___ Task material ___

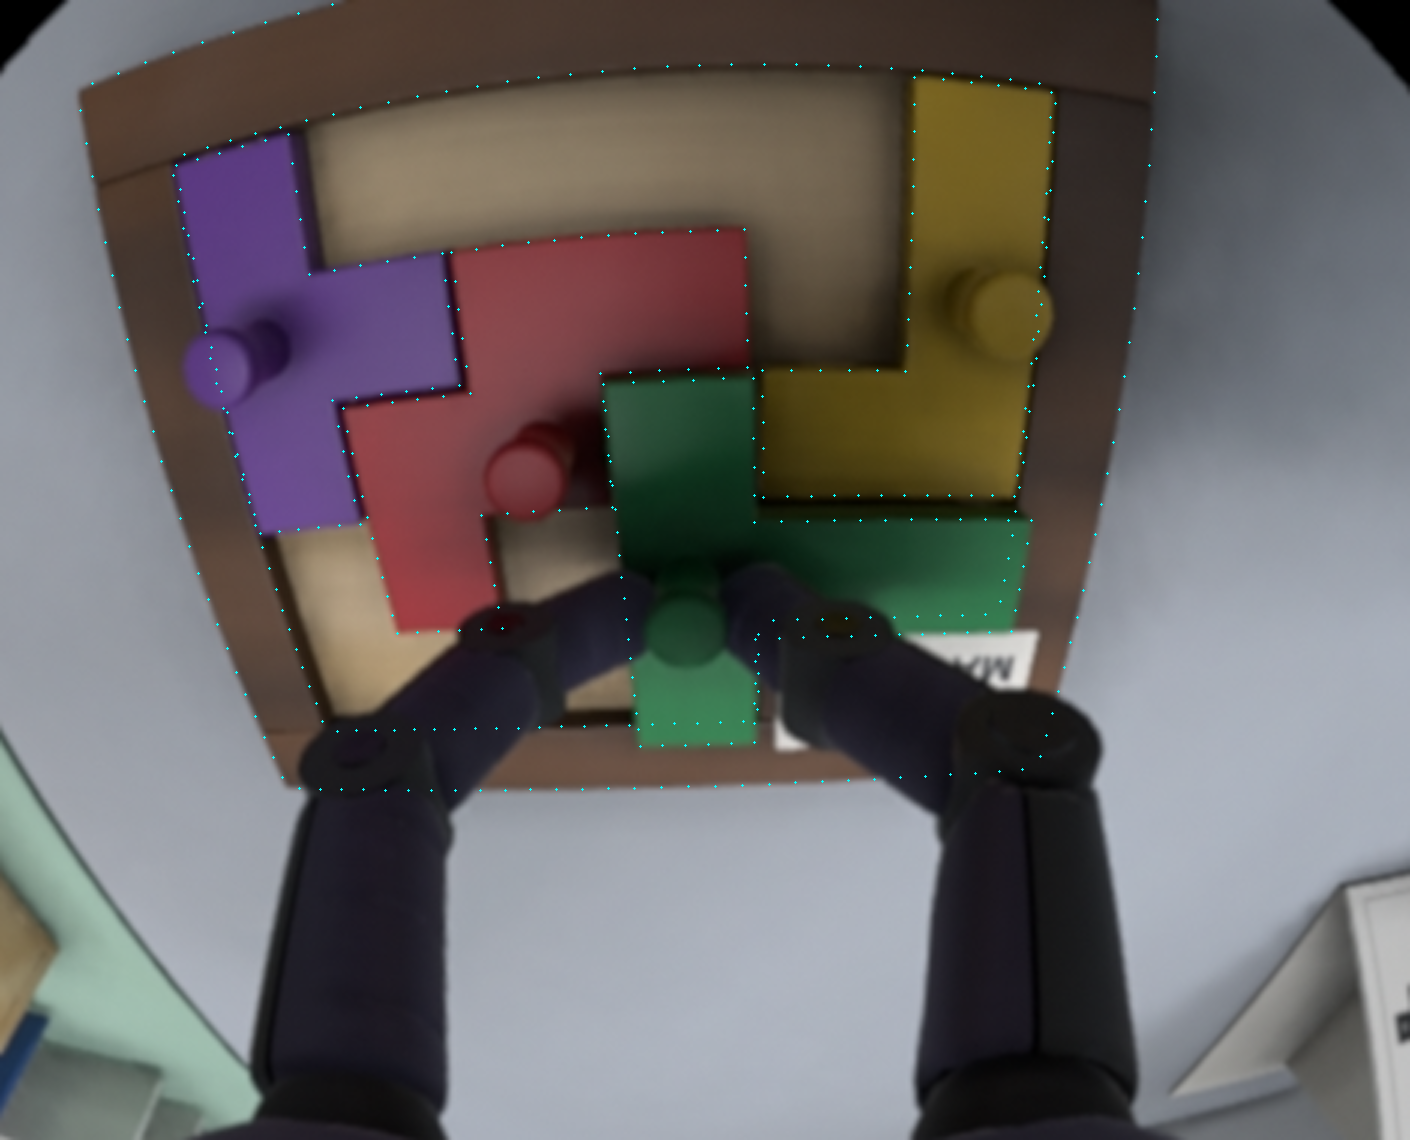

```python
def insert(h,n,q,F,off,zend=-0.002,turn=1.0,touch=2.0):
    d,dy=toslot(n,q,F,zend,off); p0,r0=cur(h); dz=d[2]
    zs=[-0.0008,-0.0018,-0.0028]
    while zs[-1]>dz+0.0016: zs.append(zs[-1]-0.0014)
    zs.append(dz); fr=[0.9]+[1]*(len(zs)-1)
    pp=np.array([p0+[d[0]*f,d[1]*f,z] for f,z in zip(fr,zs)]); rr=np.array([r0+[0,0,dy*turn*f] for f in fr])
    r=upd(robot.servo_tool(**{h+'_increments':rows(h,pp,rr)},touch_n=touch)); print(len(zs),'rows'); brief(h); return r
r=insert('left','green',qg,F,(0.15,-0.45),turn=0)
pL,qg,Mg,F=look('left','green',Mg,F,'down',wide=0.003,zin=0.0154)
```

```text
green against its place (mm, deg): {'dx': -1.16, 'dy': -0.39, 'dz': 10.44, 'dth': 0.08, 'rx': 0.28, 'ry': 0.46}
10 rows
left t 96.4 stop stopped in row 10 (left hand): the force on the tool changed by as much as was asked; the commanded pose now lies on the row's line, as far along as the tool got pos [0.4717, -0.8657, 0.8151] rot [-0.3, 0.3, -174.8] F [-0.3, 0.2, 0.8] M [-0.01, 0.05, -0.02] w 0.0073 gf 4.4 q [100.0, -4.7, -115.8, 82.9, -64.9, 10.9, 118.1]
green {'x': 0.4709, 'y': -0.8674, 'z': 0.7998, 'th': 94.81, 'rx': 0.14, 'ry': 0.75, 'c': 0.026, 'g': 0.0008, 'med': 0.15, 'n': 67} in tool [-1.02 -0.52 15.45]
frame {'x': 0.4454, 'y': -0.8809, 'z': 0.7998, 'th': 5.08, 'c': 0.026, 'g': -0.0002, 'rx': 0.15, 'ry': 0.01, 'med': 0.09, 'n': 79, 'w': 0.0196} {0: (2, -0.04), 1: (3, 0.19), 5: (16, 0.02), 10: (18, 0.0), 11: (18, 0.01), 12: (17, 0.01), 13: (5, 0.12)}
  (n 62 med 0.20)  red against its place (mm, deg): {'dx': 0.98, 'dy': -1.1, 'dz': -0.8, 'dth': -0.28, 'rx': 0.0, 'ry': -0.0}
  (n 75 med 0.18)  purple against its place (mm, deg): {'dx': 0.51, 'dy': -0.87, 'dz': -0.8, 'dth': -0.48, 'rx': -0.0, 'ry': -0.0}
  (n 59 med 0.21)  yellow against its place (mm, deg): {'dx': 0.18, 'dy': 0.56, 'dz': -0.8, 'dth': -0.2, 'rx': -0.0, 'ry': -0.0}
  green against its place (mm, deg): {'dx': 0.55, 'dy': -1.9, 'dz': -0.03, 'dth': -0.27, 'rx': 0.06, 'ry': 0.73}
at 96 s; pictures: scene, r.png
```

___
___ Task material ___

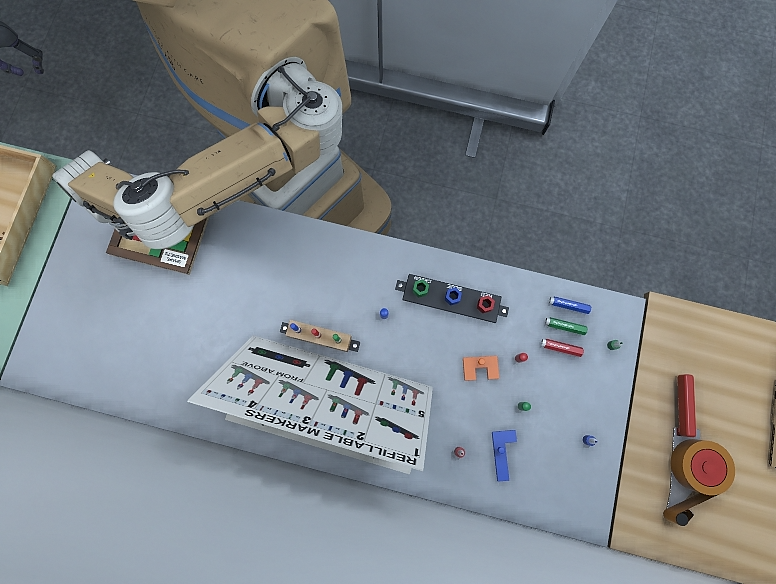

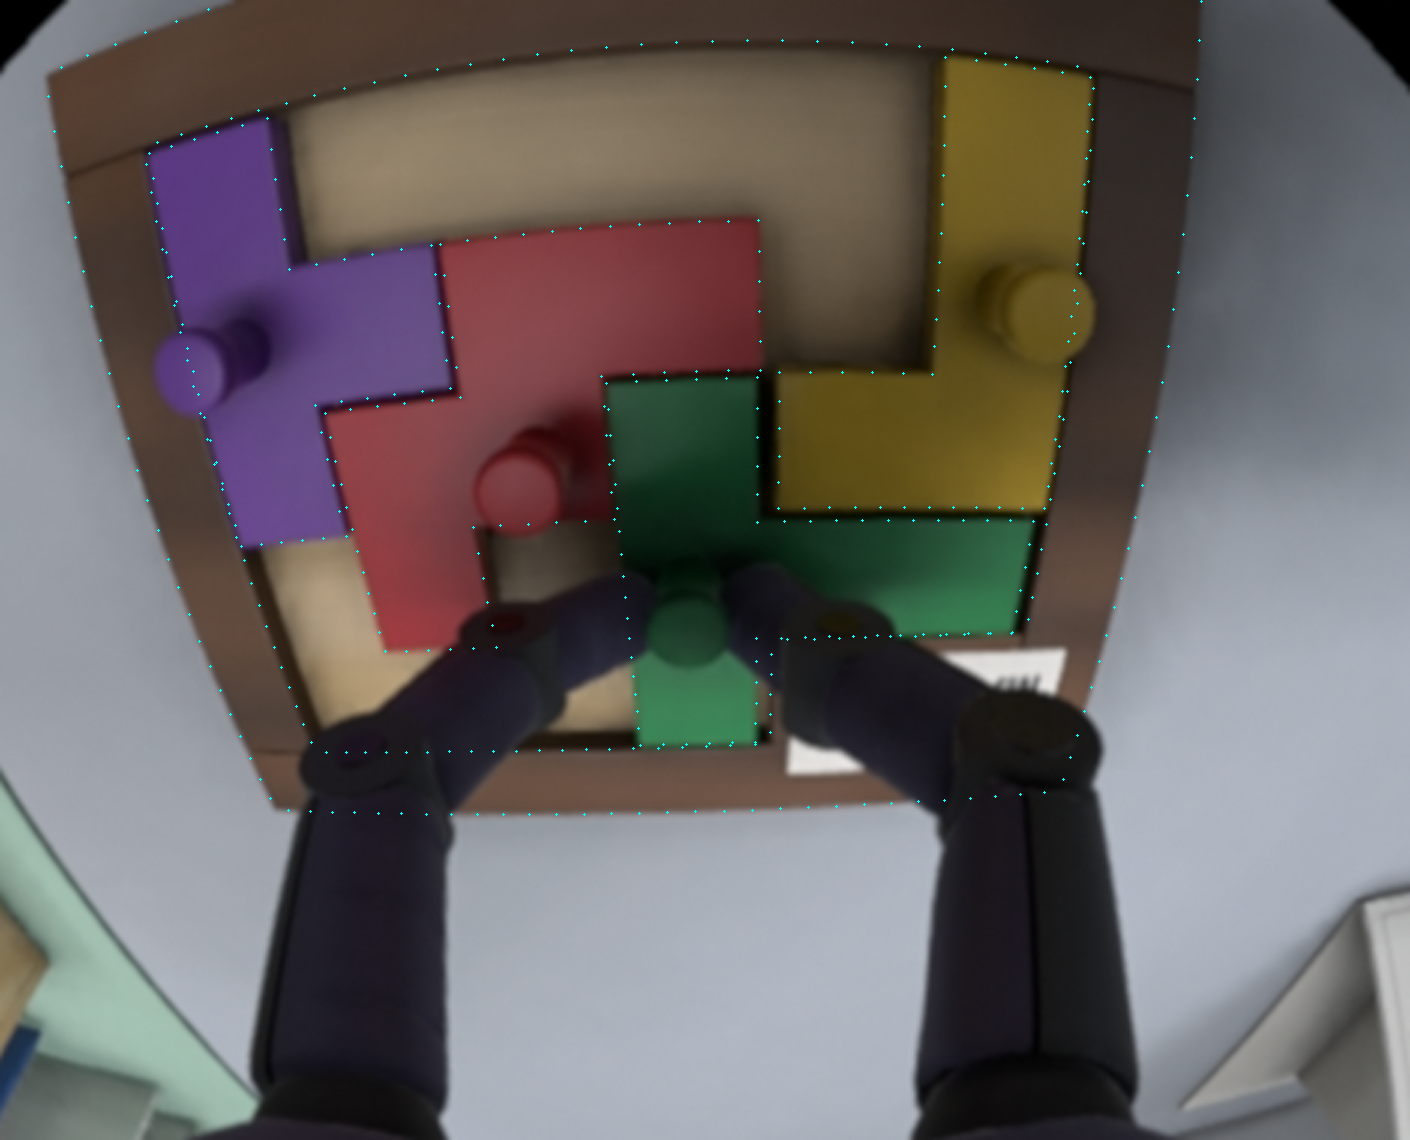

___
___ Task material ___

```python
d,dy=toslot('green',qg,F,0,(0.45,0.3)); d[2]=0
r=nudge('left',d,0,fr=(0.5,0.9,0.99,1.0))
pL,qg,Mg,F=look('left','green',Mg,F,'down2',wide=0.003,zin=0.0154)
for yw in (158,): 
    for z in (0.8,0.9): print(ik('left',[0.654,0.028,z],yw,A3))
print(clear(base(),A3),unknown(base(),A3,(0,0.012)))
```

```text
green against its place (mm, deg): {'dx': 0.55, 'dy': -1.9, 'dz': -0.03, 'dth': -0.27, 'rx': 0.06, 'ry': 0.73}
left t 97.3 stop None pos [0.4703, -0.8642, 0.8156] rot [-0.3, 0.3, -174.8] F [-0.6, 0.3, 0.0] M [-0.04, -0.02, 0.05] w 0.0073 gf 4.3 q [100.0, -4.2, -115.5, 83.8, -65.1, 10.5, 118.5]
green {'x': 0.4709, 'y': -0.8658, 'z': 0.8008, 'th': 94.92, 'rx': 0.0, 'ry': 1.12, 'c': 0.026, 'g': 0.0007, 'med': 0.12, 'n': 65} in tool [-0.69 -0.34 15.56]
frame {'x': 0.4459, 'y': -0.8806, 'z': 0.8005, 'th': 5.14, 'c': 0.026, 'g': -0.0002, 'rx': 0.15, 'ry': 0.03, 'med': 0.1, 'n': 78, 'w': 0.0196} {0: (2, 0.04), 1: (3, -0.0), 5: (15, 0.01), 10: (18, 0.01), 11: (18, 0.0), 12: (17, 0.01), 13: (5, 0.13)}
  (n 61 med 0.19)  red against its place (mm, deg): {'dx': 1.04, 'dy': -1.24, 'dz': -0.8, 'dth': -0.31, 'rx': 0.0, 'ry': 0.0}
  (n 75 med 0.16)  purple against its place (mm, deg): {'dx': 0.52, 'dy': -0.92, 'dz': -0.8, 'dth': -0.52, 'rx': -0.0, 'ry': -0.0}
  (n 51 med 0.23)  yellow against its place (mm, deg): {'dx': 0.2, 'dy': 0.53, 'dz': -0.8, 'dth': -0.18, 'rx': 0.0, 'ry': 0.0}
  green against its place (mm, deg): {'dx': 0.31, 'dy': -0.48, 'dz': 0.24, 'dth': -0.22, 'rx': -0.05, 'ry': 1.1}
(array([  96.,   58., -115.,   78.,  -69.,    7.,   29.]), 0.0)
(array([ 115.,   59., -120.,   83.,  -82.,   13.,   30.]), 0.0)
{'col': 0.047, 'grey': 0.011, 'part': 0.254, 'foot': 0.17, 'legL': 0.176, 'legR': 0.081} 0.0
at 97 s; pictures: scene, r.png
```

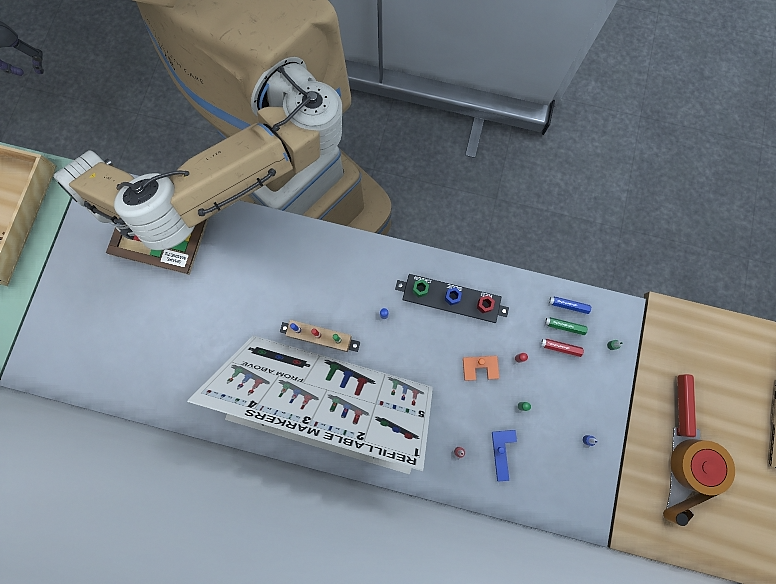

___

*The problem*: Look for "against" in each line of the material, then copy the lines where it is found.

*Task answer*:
green against its place (mm, deg): {'dx': -1.16, 'dy': -0.39, 'dz': 10.44, 'dth': 0.08, 'rx': 0.28, 'ry': 0.46}
  (n 62 med 0.20)  red against its place (mm, deg): {'dx': 0.98, 'dy': -1.1, 'dz': -0.8, 'dth': -0.28, 'rx': 0.0, 'ry': -0.0}
  (n 75 med 0.18)  purple against its place (mm, deg): {'dx': 0.51, 'dy': -0.87, 'dz': -0.8, 'dth': -0.48, 'rx': -0.0, 'ry': -0.0}
  (n 59 med 0.21)  yellow against its place (mm, deg): {'dx': 0.18, 'dy': 0.56, 'dz': -0.8, 'dth': -0.2, 'rx': -0.0, 'ry': -0.0}
  green against its place (mm, deg): {'dx': 0.55, 'dy': -1.9, 'dz': -0.03, 'dth': -0.27, 'rx': 0.06, 'ry': 0.73}
green against its place (mm, deg): {'dx': 0.55, 'dy': -1.9, 'dz': -0.03, 'dth': -0.27, 'rx': 0.06, 'ry': 0.73}
  (n 61 med 0.19)  red against its place (mm, deg): {'dx': 1.04, 'dy': -1.24, 'dz': -0.8, 'dth': -0.31, 'rx': 0.0, 'ry': 0.0}
  (n 75 med 0.16)  purple against its place (mm, deg): {'dx': 0.52, 'dy': -0.92, 'dz': -0.8, 'dth': -0.52, 'rx': -0.0, 'ry': -0.0}
  (n 51 med 0.23)  yellow against its place (mm, deg): {'dx': 0.2, 'dy': 0.53, 'dz': -0.8, 'dth': -0.18, 'rx': 0.0, 'ry': 0.0}
  green against its place (mm, deg): {'dx': 0.31, 'dy': -0.48, 'dz': 0.24, 'dth': -0.22, 'rx': -0.05, 'ry': 1.1}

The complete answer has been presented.